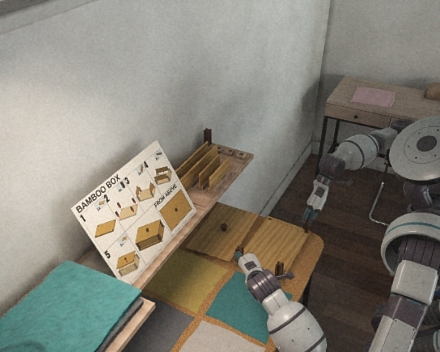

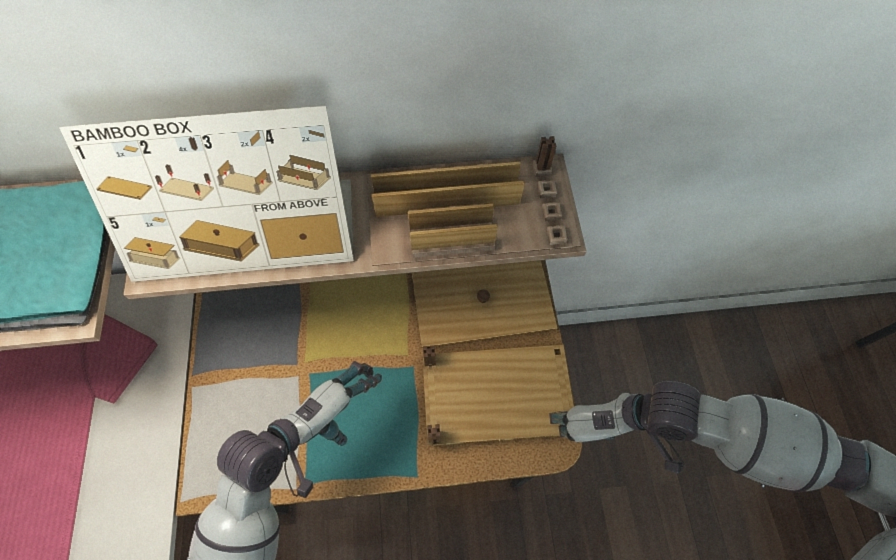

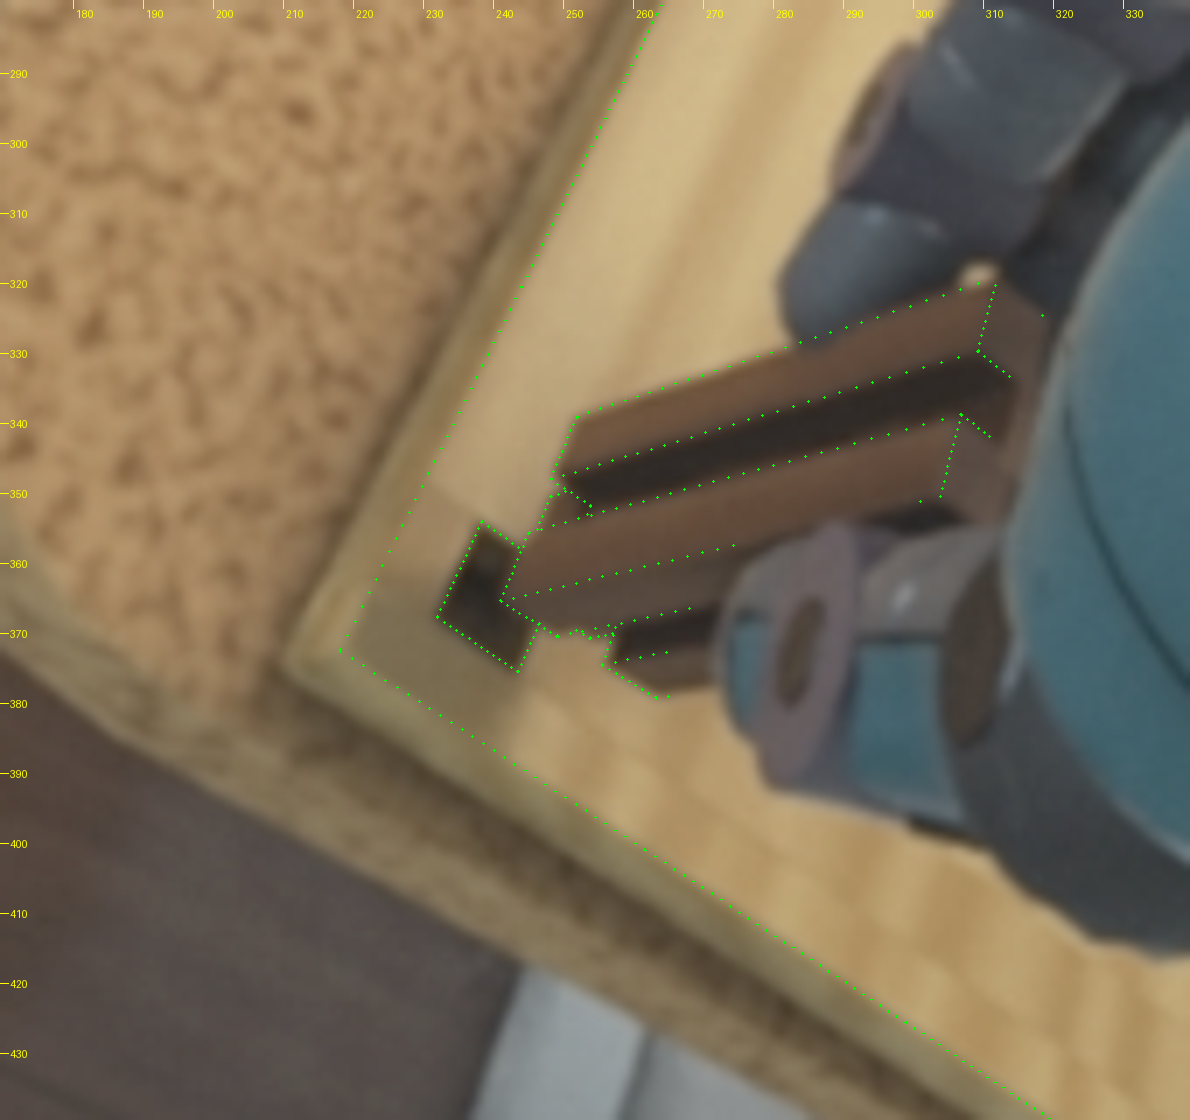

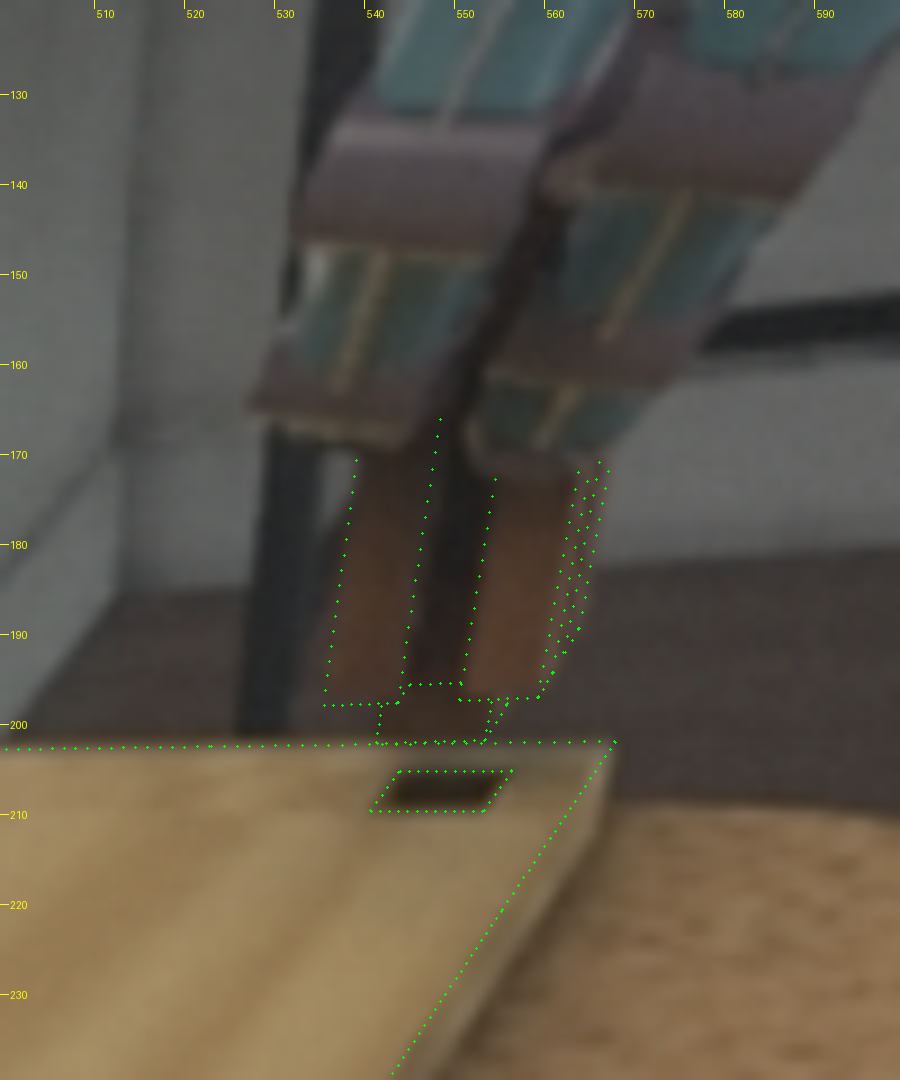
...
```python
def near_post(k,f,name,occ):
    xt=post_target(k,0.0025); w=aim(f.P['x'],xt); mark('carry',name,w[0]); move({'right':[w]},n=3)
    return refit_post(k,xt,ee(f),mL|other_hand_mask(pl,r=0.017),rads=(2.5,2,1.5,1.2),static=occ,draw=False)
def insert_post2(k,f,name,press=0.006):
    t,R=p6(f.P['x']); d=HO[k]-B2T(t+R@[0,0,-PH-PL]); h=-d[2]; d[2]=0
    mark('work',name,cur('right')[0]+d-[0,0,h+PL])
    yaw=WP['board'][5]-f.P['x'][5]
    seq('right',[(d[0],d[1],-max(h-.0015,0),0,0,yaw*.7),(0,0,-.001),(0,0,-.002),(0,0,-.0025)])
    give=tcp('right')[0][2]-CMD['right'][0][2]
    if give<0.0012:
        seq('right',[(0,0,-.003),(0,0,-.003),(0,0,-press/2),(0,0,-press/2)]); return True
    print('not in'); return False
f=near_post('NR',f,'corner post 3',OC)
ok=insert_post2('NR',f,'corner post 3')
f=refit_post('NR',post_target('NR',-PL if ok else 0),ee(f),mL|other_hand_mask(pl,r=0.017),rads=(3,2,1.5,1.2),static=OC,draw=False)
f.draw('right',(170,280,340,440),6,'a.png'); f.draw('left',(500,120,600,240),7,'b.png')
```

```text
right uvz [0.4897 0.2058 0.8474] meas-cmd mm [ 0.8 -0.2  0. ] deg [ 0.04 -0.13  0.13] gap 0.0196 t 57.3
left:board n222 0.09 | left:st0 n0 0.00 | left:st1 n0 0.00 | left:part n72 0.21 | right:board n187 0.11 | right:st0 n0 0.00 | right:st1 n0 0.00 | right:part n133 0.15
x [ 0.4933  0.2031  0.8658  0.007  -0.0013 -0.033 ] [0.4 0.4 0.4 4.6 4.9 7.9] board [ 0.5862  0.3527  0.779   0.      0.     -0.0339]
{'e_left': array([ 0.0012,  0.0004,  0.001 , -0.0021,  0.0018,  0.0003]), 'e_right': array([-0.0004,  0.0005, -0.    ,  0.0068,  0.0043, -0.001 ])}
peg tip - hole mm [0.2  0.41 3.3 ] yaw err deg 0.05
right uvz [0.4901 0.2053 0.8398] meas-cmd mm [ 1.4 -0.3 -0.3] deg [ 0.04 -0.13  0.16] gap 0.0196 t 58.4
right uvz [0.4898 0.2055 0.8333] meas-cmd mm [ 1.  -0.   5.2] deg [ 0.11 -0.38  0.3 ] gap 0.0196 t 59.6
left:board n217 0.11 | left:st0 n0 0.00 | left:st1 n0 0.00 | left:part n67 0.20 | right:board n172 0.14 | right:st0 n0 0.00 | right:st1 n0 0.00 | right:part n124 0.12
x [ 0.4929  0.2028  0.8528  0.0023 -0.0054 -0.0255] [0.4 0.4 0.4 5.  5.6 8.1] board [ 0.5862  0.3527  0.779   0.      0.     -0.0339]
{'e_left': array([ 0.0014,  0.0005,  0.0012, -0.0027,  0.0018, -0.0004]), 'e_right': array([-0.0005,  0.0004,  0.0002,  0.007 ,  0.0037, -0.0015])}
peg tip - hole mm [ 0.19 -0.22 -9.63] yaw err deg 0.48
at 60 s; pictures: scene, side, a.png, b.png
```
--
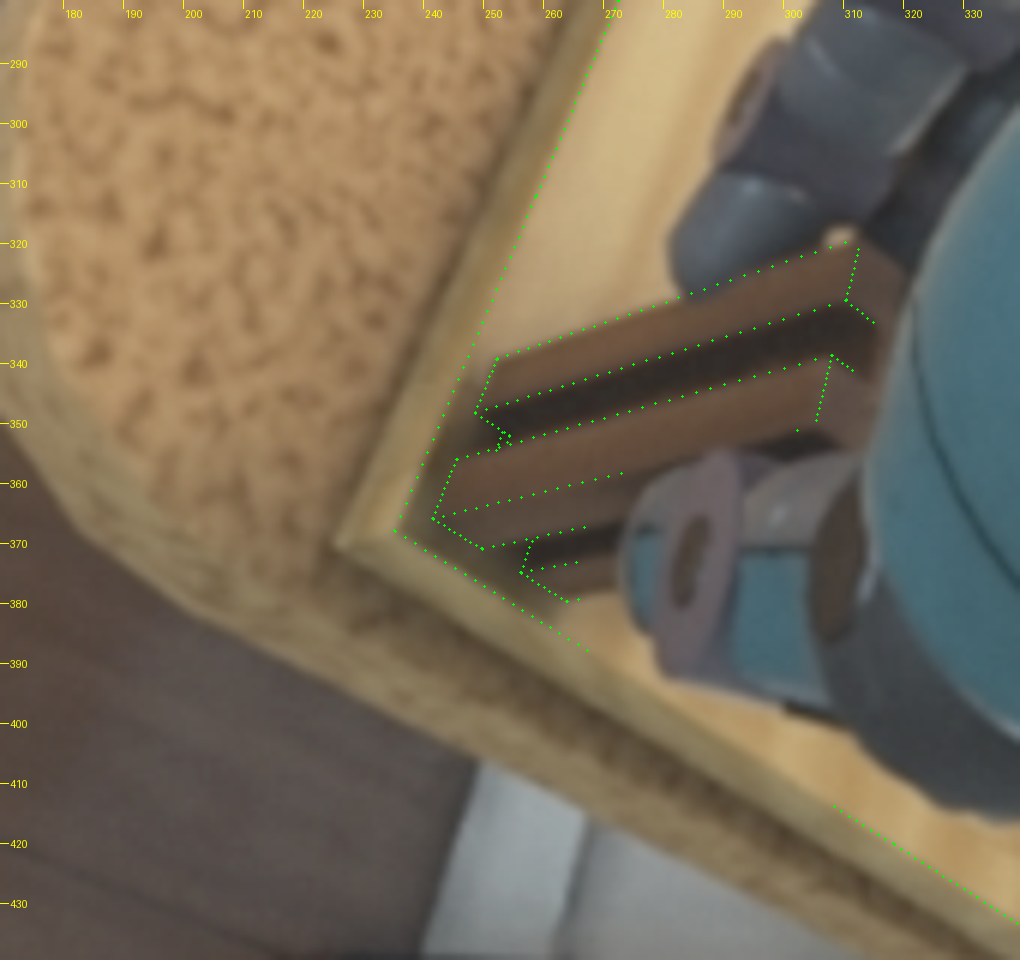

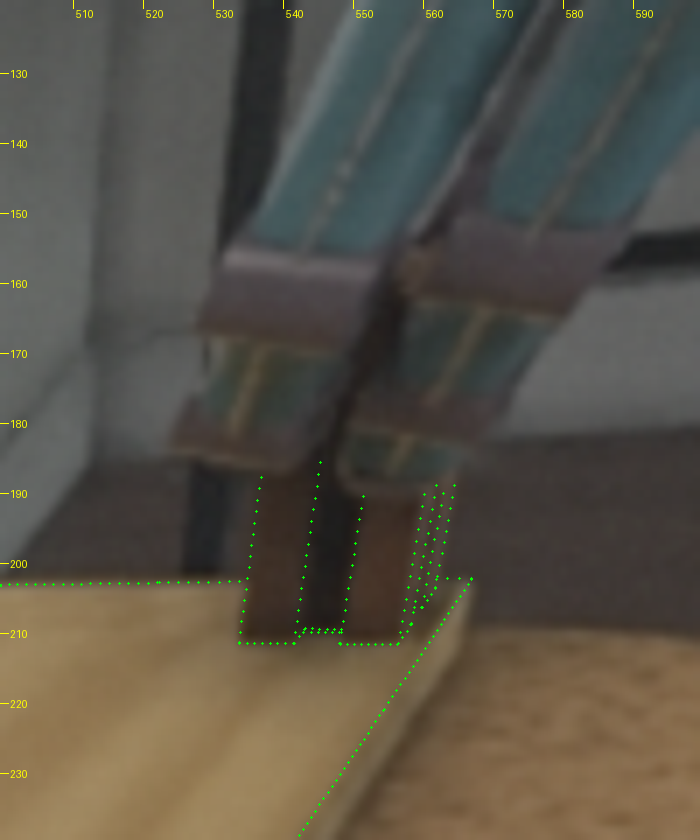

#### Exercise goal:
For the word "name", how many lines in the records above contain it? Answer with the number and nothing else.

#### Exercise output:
4